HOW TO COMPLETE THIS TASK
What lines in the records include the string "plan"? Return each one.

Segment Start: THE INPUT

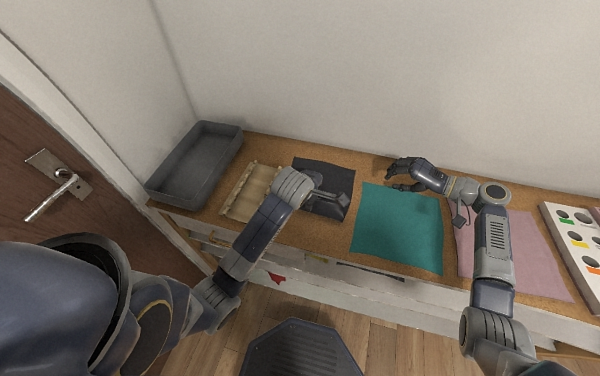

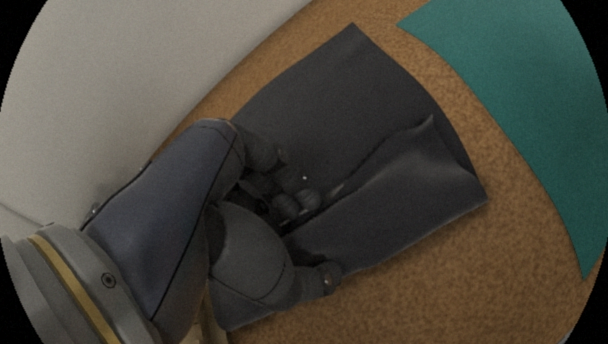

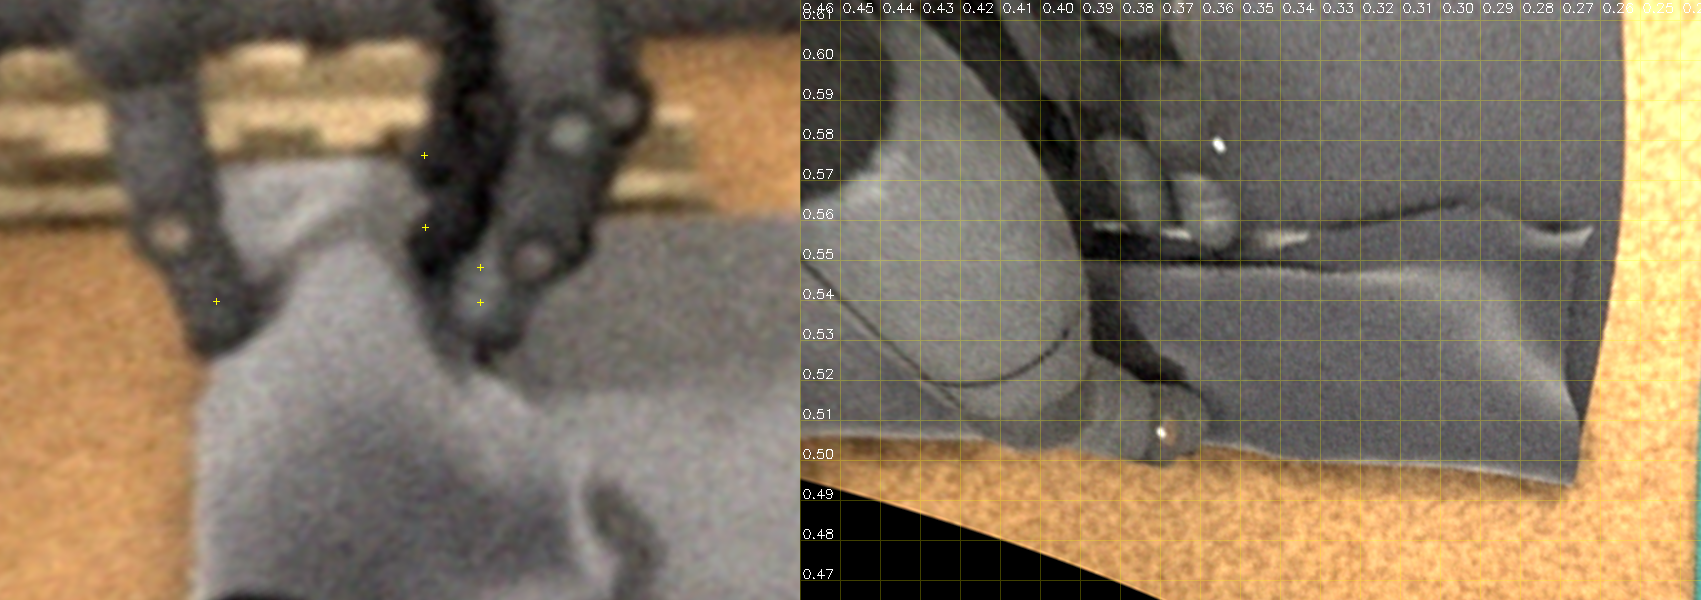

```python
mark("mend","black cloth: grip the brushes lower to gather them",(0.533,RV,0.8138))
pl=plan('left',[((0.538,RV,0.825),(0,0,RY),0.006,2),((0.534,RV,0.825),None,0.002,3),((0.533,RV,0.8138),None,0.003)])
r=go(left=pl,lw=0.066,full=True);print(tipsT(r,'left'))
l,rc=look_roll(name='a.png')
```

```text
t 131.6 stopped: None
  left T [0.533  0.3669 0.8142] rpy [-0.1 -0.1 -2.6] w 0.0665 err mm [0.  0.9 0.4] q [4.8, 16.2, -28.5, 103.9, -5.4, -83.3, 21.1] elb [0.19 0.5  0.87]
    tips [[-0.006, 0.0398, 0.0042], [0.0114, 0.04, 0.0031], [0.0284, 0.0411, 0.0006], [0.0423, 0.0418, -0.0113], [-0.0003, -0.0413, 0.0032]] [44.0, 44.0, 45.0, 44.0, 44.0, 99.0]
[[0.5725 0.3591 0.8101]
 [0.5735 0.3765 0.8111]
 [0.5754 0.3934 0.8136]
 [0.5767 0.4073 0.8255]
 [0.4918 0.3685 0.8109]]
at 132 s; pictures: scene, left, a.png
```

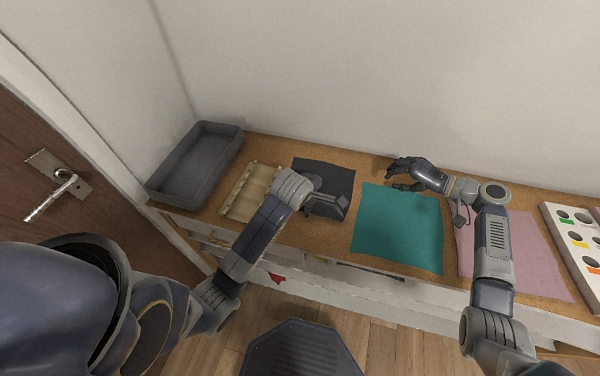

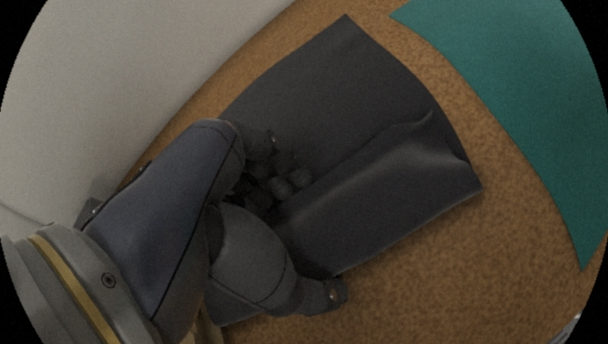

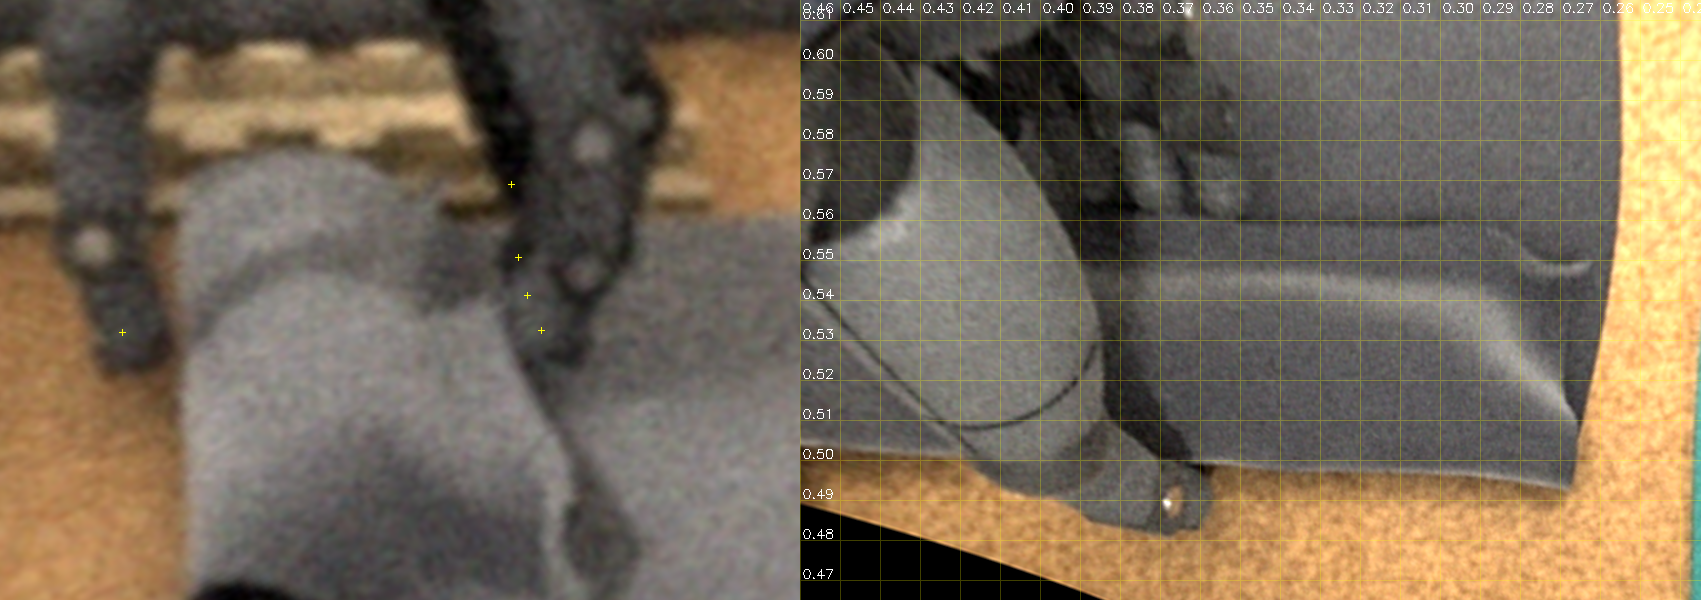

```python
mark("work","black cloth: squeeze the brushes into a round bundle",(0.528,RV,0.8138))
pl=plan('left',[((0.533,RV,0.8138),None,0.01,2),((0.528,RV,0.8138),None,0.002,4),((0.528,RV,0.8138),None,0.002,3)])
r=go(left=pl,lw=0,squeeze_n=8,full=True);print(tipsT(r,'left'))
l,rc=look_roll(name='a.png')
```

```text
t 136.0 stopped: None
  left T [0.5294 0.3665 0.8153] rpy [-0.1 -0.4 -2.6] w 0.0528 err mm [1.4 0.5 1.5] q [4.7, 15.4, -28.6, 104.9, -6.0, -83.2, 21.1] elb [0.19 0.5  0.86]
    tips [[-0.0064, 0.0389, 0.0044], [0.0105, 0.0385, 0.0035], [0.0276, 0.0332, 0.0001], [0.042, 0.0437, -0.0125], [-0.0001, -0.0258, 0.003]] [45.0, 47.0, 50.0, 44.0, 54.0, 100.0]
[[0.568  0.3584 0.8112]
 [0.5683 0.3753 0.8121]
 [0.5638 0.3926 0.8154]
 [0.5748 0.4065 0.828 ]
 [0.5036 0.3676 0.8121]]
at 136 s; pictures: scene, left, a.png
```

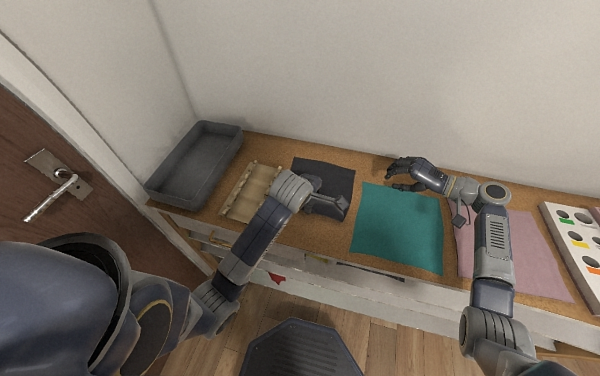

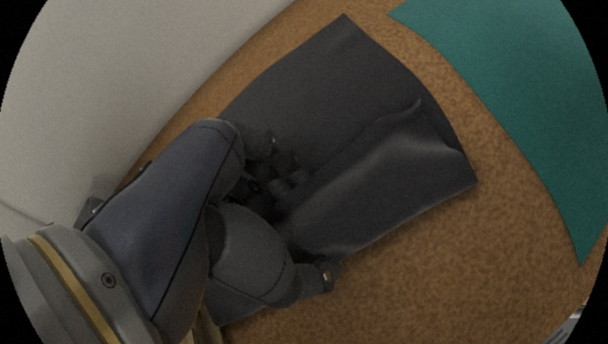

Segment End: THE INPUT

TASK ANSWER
pl=plan('left',[((0.538,RV,0.825),(0,0,RY),0.006,2),((0.534,RV,0.825),None,0.002,3),((0.533,RV,0.8138),None,0.003)])
pl=plan('left',[((0.533,RV,0.8138),None,0.01,2),((0.528,RV,0.8138),None,0.002,4),((0.528,RV,0.8138),None,0.002,3)])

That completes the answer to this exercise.